- Directed by: Weijun Chen
- Produced by: Don Edkins
- Edited by: Jean Tsien
- Production company: Steps International
- Distributed by: First Run Features
- Release date: September 6, 2007 (Toronto International Film Festival);
- Running time: 58 minutes
- Country: China
- Language: Mandarin

= Please Vote for Me =

Please Vote for Me (请投我一票 (Qǐng tóu wǒ yī piào)) is a 2007 documentary film following the elections for class monitor in a 3rd grade class of eight-year-old children in the Evergreen Primary School in Wuhan, China. The candidates, Luo Lei, Xu Xiaofei, and Cheng Cheng, compete against each other for the coveted role and are egged on by their teachers and doting parents. This was reported to be an interesting use of classic democratic voting principles and interpersonal dynamics.

The documentary gives a glimpse into China's contemporary urban middle classes. It won the Sterling Feature Award at Silverdocs in 2007. In November 2007, Please Vote for Me was named by the Academy of Motion Picture Arts and Sciences as one of 15 films on its documentary feature Oscar shortlist. The list was narrowed to five films on January 22, 2008, but Please Vote for Me did not make it to the final five.

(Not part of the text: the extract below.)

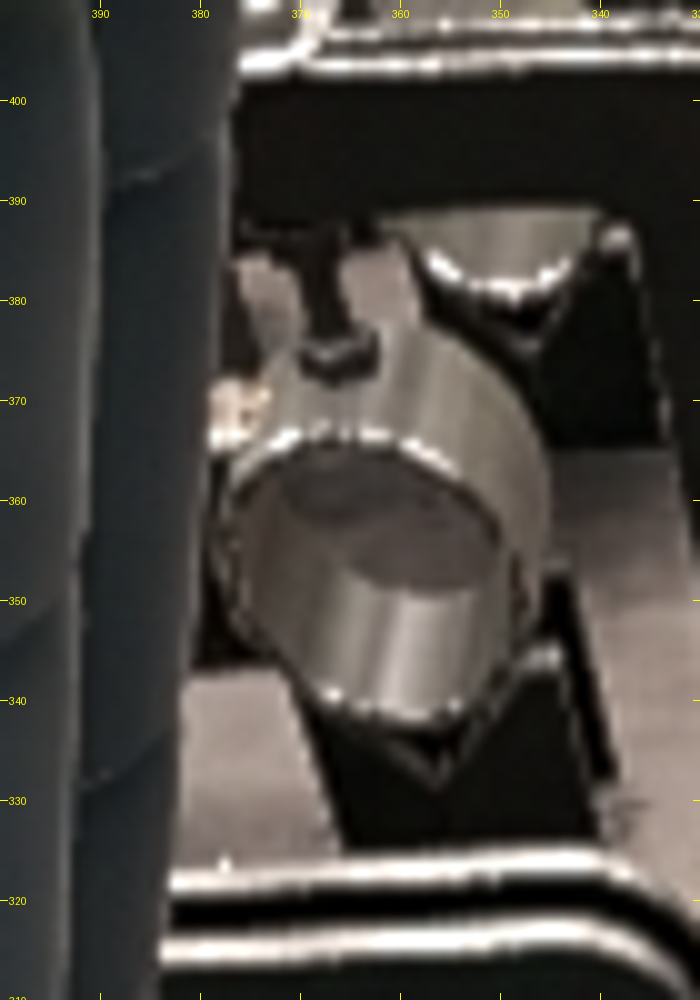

The film is part of the "Why Democracy?" series. It was aired in no less than 35 countries, including the BBC in the UK and PBS (as part of Independent Lens) in the United States.

==Plot==
An experiment in democracy is taking place in Wuhan, China. For the first time ever, the students in grade three at Evergreen Primary School in Wuhan, China have been asked to elect a class monitor. Traditionally appointed by the teacher, the class monitor holds a powerful position, helping to control the students, keeping them on task and doling out punishment to those who disobey. The teacher has chosen three candidates: Luo Lei (a boy), the current class monitor; Cheng Cheng (a boy); and Xu Xiaofei (a girl). Each candidate is asked to choose two assistants to help with his or her campaign.

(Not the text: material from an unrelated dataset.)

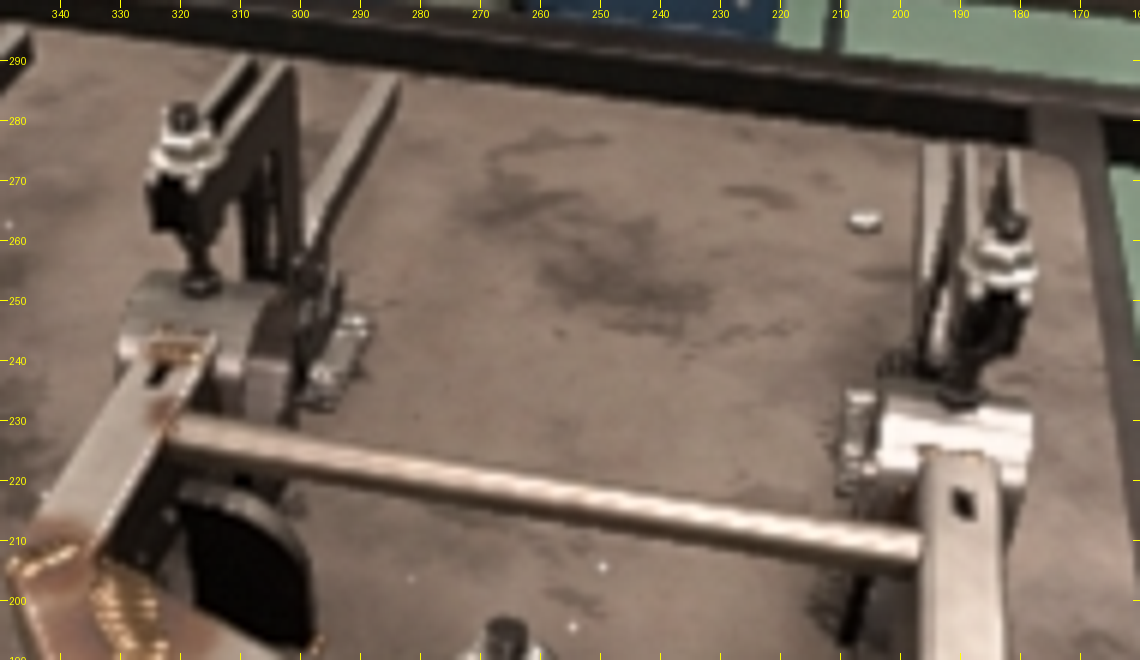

To prove their worthiness, the candidates must perform in three events. First is a talent show, where each candidate plays an instrument or sings a song. Second is a debate, in which the candidates bring up the shortcomings of their opponents as well as their own personal qualifications. And finally, each candidate must deliver a speech, an opportunity to appeal directly to classmates and ask for their votes.

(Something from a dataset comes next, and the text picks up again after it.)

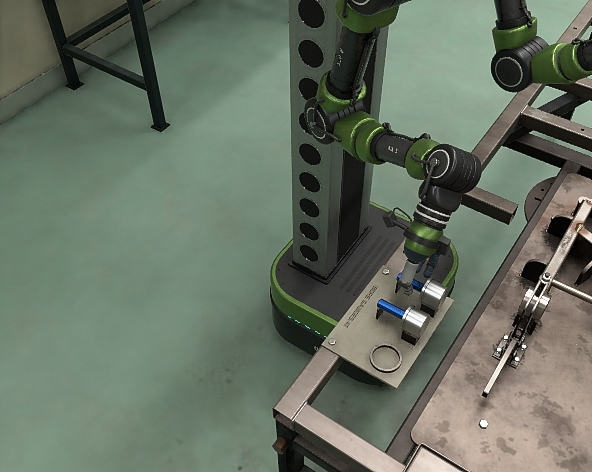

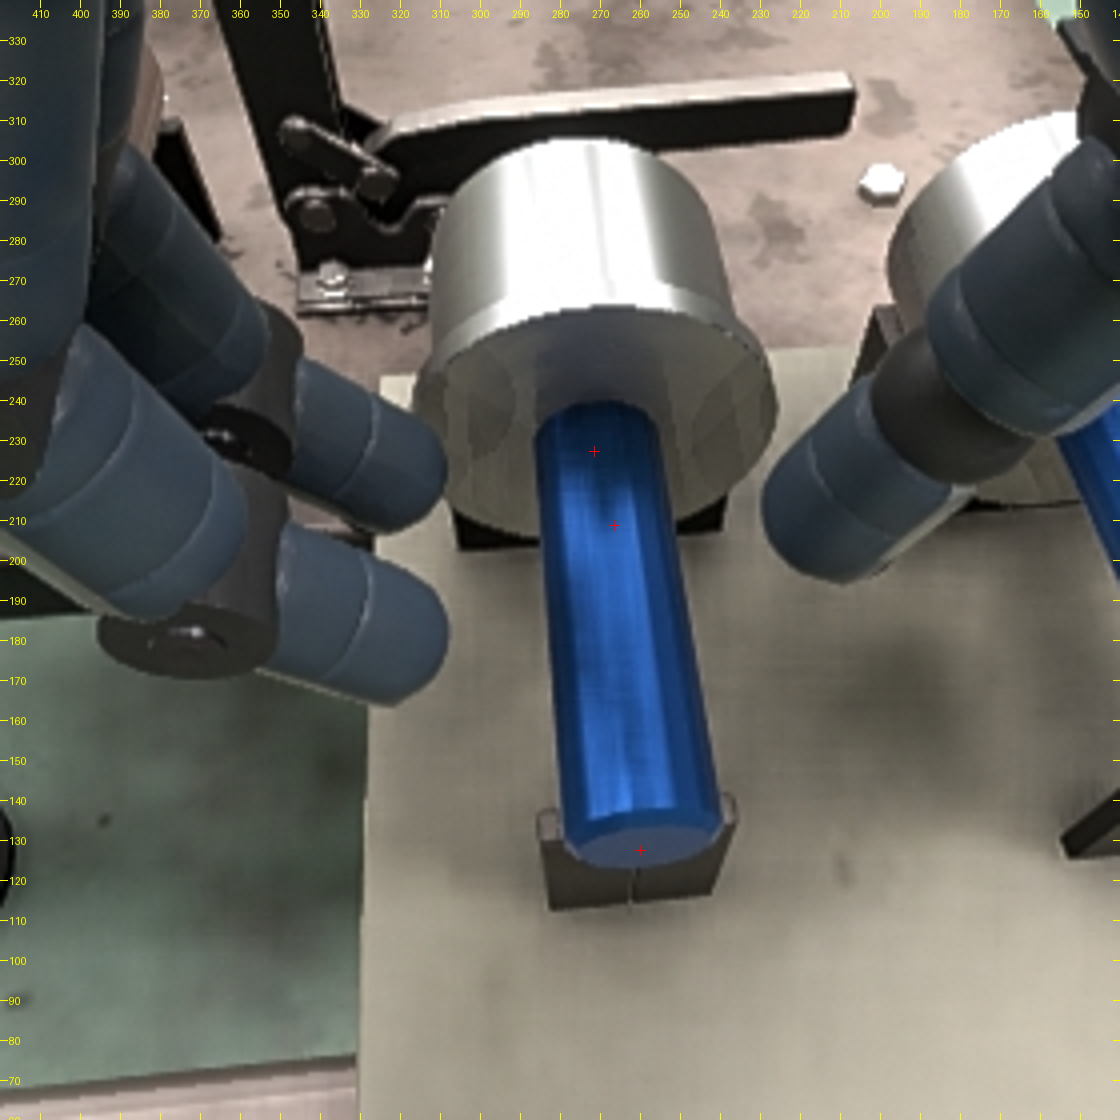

At home, each of the children is coached by his or her parents and pushed to practice and memorize for each stage of the campaign. Although their parents are supportive, the candidates feel the pressure. Tears and the occasional angry outburst reveal the emotional impact. At school, the candidates talk to classmates one-on-one, making promises, planning tactics (including negative ones) and at times expressing doubts about their own candidacies.

For all three children, the campaign takes its toll, especially for the losing candidates and their assistants. Viewers are left to decide if the experiment in democracy has been “successful” and what it might mean for democracy education in China. PLEASE VOTE FOR ME challenges those committed to China’s democratization to consider the feasibility of, and processes involved in its implementation.

== Bibliography ==
- "Please Vote for Me: A crash course in democracy" by Ronault L.S. Catalani, review of the film in The Asian Reporter, V17, #42 (October 16, 2007), pages 16 & 20.